Please81「晴れやかな舞台で」




 ペンキで染めたような青空が澄み渡る今日、新国王の戴冠式が行われていた。シュヴァインフルト国王三十四代目アクバール・ダファディル王の即位である。デリュージュ神殿の主祭壇で祝詞のりとを捧げ、洗練を受けた彼が正門から姿を出した。

 アクバール様を目にした誰もがはっと息を呑んで言葉を失う。上質な布で作られた法衣は金色の刺繍に彩られ、その贅を尽くした盛装に包まれるアクバール様は紺碧の空に姿を現す朝日のように輝いている。

 もう人の領域を超えて神々しい。皆が心を奪われ、中でも私が一際見惚れていた。感動のあまり顔を伏せて小刻みに震える。両隣に立つサルモーネとオルトラーナが私の異変に気付いて気遣う声を掛けてきた。

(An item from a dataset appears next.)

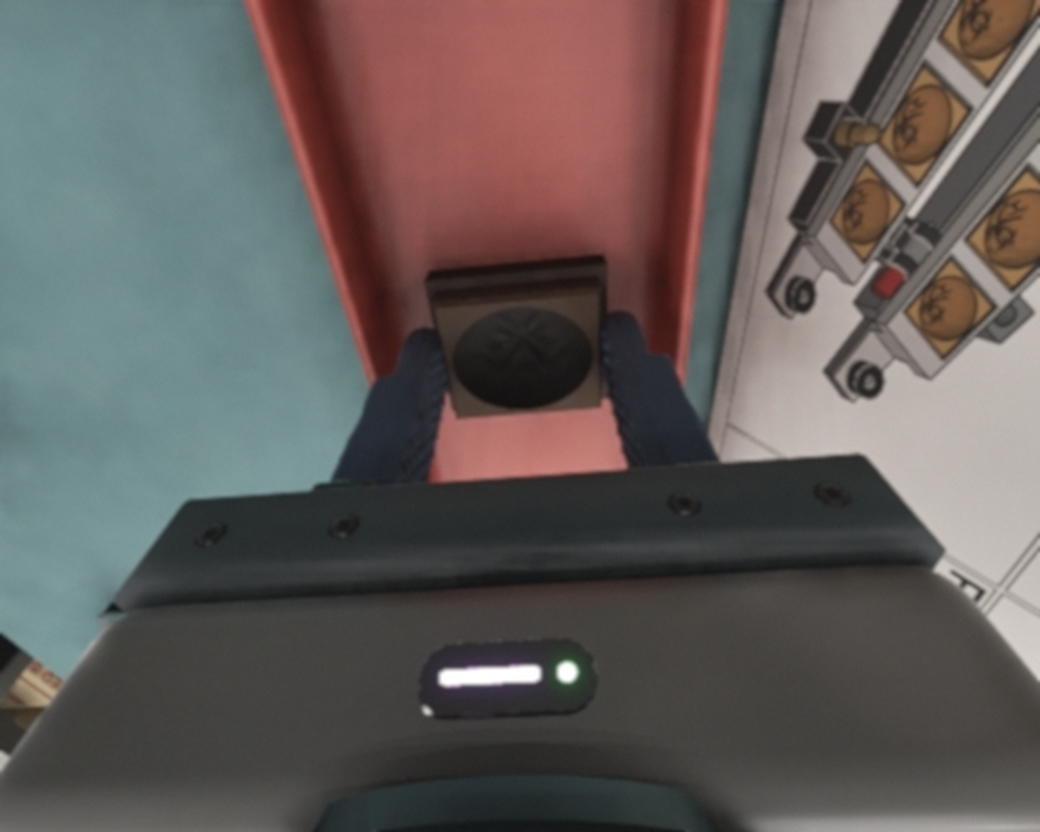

 私は顔を真っ赤に染めながら「アクバール様が素敵過ぎて目視出来ない」と答えると、サルモーネは口を噤んでしまい、オルトラーナから冷めた視線を突き付けられたが、そんなにおかしい事を言ってしまったのかと、私は首を傾げた。

 順調に式は進行していく。リヴァ神官によって祈祷が行われ、対面するアクバール様は宣誓の言葉を述べ、戴冠式の椅子チェアーに着いた。それから神官様がアクバール様の頭、胸、掌に魔法で作られた特別な聖油を注ぐ。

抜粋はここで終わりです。